In support of its order revoking the Defendant-Appellant's probation, the trial court stated:
This is not the first time. He's had previous revocations, same problem. This, I was cornered, which is a self-defense issue being raised here. It was certainly not successful below. He was convicted. And therefore, I am going to revoke him to serve the balance of his sentence.

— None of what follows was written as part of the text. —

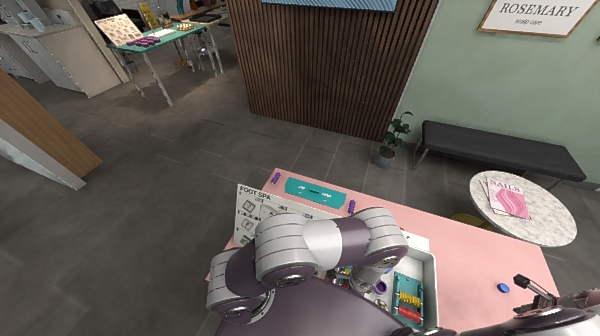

In challenging the court's imposition of confinement, the Defendant-Appellant insists that, "the sentence imposed was not that which was deserved for the committed infraction of the rules of probation." He argues that a sentence of split confinement would be more commensurate with the totality of the circumstances surrounding the violation because he was acting in self-defense. However, the trial court fully considered the testimony regarding this issue at the revocation hearing and determined, based on the conviction in general sessions court, that it was not credible. Moreover, the trial court revoked the Defendant-Appellant's probation because this was his second violation of probation involving domestic violence assault. The record more than supports the trial court's revocation of the Defendant-Appellant's probation and imposition of confinement. See State v. Jeffrey A. Warfield, No. 01C01-9711-CC-00504, 1999 WL 61065, at *2 (Tenn. Crim. App. Feb. 10, 1999), perm. app. denied (Tenn. June 28, 1999) (holding that "an accused, already on probation, is not entitled to a second grant of probation or another form of alternative sentencing"). Discerning no abuse of discretion, the Defendant-Appellant is not entitled to relief.
Upon our review, we affirm the judgment of the Marshall County Circuit Court.